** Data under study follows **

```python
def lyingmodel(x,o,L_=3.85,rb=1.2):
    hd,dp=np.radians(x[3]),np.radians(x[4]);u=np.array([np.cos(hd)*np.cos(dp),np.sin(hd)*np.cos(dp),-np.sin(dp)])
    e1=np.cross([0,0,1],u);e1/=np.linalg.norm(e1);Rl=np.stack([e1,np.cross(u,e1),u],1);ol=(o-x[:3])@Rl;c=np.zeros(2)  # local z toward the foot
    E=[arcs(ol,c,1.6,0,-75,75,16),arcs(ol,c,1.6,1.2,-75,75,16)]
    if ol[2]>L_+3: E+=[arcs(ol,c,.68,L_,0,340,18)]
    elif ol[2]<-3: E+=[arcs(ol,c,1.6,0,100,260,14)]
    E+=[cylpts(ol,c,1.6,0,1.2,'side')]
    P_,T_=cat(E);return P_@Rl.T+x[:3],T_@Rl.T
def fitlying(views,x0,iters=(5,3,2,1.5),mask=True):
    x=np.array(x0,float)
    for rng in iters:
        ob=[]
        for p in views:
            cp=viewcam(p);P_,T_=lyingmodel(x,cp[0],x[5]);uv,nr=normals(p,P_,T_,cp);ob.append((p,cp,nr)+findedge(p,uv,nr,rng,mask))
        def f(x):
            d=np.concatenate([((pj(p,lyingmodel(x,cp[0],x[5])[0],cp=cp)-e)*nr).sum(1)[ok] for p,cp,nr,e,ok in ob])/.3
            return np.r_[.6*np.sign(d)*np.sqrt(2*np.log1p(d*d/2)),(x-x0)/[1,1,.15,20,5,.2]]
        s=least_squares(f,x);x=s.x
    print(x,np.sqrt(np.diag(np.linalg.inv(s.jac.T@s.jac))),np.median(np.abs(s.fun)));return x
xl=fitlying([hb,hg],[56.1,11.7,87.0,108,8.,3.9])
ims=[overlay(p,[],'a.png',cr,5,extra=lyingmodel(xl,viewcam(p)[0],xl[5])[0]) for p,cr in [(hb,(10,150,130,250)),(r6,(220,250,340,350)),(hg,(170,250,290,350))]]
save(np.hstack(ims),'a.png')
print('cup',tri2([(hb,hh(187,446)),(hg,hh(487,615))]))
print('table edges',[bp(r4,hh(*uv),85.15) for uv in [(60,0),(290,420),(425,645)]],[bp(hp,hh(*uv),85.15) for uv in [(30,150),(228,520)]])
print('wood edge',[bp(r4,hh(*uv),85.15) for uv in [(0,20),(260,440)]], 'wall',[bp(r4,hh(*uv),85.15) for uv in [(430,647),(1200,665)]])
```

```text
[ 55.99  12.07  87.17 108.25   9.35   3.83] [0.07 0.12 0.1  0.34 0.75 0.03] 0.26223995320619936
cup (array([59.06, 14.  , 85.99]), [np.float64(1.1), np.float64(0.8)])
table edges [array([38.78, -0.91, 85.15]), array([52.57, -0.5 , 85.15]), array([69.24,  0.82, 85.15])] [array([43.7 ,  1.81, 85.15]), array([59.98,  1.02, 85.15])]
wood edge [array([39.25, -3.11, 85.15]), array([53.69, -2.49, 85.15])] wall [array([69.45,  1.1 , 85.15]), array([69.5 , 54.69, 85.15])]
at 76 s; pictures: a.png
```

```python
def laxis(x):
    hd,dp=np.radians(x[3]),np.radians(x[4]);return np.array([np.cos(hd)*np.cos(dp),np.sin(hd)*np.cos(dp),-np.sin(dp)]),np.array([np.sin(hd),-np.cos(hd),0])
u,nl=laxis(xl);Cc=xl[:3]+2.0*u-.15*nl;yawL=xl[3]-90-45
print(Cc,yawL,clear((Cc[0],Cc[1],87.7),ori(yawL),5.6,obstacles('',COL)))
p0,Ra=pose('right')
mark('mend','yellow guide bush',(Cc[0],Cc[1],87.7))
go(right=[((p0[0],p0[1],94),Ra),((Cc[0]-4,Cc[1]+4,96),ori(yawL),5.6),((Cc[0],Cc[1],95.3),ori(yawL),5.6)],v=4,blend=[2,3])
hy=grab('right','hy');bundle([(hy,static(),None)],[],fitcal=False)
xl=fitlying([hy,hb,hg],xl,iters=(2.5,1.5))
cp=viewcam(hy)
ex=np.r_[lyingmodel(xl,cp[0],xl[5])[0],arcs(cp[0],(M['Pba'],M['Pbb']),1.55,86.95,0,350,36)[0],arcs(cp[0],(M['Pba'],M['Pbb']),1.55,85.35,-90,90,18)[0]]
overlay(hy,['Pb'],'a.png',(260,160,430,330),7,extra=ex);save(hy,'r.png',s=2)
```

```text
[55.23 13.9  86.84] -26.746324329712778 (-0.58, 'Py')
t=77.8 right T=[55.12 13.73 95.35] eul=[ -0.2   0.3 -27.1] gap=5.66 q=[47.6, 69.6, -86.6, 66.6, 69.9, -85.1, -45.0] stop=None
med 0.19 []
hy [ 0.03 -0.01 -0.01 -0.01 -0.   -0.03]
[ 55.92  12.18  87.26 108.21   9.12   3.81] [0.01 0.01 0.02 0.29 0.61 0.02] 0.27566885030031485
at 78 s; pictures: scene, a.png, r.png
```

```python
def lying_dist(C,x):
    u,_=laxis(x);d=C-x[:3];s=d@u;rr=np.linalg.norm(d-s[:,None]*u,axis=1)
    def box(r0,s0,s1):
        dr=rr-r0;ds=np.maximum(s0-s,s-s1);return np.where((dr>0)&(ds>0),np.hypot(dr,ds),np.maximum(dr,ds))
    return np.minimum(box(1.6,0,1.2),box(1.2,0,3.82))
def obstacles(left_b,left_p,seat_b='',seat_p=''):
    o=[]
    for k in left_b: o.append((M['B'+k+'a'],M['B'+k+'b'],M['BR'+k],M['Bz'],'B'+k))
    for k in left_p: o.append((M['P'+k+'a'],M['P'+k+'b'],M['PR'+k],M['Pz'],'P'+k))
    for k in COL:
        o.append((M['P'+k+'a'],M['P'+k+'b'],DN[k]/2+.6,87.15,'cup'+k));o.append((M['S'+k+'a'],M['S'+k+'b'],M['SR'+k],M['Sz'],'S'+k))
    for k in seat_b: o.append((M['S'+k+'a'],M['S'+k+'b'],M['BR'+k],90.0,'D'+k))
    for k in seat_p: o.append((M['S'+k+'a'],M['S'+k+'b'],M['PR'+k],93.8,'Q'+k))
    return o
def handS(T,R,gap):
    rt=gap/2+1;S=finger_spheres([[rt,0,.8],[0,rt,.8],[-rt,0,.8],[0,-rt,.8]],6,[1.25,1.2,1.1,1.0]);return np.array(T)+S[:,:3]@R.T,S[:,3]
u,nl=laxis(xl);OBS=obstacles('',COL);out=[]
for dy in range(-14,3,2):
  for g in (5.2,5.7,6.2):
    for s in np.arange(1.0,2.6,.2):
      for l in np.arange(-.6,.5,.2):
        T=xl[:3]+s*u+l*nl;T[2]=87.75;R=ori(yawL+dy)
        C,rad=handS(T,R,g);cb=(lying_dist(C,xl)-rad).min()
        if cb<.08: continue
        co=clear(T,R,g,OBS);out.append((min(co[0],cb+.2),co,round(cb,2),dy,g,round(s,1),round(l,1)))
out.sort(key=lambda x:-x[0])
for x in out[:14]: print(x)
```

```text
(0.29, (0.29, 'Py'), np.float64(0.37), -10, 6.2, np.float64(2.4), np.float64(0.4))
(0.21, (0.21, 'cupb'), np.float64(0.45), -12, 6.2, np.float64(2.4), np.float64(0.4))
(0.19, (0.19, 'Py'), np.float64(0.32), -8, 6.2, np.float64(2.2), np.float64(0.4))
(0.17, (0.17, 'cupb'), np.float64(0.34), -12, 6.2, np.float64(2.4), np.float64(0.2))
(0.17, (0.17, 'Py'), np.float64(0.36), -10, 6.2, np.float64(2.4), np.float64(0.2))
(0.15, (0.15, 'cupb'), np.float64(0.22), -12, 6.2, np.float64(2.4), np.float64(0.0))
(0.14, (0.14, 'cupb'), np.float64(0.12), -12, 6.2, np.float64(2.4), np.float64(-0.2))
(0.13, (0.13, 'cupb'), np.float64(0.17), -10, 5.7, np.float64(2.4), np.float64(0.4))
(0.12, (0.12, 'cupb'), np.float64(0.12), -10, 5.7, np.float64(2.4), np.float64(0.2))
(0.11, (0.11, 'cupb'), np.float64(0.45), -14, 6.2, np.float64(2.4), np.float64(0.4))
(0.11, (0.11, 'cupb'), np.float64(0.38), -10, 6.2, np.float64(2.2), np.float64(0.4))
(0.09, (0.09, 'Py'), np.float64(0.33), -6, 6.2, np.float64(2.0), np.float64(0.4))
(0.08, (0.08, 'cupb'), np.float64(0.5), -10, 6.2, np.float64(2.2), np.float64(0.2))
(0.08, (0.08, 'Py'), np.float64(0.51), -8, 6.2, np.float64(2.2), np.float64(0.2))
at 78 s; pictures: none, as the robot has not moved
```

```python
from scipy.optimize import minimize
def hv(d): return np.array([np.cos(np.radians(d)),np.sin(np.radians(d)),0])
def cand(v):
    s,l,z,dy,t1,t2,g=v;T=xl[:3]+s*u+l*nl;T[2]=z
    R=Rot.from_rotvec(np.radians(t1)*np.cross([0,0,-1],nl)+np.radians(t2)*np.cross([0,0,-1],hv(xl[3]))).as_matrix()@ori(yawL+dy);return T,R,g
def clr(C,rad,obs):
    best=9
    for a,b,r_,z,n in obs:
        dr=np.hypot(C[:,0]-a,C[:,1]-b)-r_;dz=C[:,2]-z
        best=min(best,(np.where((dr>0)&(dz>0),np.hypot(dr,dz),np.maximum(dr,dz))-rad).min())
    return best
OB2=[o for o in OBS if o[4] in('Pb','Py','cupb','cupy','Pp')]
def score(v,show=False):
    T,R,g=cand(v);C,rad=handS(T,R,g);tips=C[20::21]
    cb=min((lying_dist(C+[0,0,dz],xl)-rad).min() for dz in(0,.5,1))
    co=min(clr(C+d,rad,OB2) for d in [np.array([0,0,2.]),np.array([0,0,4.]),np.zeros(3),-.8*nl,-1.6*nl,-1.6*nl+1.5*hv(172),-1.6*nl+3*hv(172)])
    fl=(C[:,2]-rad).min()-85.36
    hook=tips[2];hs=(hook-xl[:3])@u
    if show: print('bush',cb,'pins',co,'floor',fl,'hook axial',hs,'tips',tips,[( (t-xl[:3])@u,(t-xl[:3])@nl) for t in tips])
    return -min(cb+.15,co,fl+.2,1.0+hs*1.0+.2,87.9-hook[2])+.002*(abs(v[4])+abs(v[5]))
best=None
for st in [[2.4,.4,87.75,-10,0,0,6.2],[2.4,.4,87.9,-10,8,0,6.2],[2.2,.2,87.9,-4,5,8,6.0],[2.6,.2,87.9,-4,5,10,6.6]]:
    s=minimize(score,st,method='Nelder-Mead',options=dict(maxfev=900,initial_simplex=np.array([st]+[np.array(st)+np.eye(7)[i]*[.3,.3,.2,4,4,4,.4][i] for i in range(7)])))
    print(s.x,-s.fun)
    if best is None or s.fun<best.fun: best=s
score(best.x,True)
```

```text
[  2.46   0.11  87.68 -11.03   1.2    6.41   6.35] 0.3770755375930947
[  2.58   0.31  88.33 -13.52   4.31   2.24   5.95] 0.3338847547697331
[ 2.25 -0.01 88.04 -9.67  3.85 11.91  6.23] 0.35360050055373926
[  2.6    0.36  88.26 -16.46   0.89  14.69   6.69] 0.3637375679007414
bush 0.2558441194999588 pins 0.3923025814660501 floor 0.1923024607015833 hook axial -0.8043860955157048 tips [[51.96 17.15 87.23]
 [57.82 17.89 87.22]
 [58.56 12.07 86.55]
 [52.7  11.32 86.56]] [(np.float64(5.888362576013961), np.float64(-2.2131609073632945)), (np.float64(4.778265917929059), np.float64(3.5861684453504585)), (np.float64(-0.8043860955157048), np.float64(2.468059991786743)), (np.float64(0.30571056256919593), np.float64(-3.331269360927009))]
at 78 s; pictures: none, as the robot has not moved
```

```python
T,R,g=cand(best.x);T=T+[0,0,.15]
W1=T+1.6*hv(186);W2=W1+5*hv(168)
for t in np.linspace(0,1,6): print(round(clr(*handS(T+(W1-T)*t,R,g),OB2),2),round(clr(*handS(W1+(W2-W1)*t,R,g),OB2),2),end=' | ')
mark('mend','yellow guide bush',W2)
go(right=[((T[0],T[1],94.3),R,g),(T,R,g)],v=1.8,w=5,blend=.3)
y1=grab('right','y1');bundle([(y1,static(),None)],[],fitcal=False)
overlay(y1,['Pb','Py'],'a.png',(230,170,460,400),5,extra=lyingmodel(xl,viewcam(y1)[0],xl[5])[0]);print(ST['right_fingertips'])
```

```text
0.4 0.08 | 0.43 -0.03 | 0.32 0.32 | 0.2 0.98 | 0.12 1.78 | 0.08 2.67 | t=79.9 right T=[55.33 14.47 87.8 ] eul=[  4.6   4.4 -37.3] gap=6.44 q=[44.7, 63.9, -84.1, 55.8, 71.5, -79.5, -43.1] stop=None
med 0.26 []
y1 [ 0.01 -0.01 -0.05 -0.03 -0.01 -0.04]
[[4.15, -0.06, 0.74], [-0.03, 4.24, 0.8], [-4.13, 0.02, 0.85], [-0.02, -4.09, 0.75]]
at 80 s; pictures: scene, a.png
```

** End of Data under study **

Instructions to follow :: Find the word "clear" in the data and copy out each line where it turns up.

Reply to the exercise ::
print(Cc,yawL,clear((Cc[0],Cc[1],87.7),ori(yawL),5.6,obstacles('',COL)))
        co=clear(T,R,g,OBS);out.append((min(co[0],cb+.2),co,round(cb,2),dy,g,round(s,1),round(l,1)))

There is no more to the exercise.